The Last Best Hope

While I was researching my book about BlackBerry I kept looking for and asking about employees of Research In Motion who had departed to start their own tech companies. Where will the next Mike Lazaridis come from if not from within RIM, I wondered? The feeling was that people were happy at RIM. In a growing company there is plenty of room to satisfy all urges, even those of entrepreneurship.

Recently, however, I have been hearing anecdotal evidence that RIM is beginning to spawn startups. That’s good. We need more RIMs in Canada; such companies create jobs.

What’s even more urgent is that we need a change of thinking in Canada. After all, there are two elements to a startup: the individual and the finances to get launched. The complaint has long been that governments offer too little funding for such individuals and while that may be true, most entrepreneurs get their startup money from family and friends, people who know them and believe in them.

What Canada lacks more than startup money is people who are willing to take a risk. We are far less entrepreneurial in nature than our American neighbours where “life, liberty and the pursuit of happiness” is a far different motto than our more tepid “peace, order and good government.”

I have often wondered why it is that our immigrants seem so much different than those who end up in the U.S. given that the countries of origin are the same. I asked an immigrant recently if he could explain and he said: “If you want to make money, you go to the U.S.”

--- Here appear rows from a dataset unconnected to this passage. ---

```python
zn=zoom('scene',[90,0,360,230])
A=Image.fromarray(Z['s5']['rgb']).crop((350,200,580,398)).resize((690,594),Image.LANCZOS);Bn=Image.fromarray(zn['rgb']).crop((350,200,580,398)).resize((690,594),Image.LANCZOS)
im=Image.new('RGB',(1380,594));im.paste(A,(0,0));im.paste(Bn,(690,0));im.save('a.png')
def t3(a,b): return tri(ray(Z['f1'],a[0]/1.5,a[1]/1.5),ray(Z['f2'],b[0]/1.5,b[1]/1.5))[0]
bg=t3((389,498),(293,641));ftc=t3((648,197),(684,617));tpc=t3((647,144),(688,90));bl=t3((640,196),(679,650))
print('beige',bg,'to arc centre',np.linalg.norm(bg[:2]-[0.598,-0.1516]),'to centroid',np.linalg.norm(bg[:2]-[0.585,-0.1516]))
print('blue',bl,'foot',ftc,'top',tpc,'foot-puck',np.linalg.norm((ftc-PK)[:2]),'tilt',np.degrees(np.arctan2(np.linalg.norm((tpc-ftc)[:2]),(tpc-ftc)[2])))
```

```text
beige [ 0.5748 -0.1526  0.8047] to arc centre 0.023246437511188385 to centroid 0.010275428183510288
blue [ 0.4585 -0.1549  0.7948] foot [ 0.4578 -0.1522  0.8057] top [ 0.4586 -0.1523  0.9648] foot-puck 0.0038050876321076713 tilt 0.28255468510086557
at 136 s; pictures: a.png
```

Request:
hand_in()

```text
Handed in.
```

What we have is a process of self-selection. People who want to be coddled by the nanny state come here. People with more individual moxie go there. That has to stop. Canadians are lazy. We need to be more self-reliant rather than depend upon government to do everything.

A recent story I read about volunteerism in the U.S. noted that participation rates in the U.S. are higher than in any other country. The reason: Americans want to transform their society themselves rather than leave the job to government. Canadians could benefit from some of that thinking. We need new ideas, we need entrepreneurs who create personal wealth and jobs for others.

In 1995 I wrote a book called “The Last Best Hope: How to Start and Grow Your Own Business.” That theme remains true today.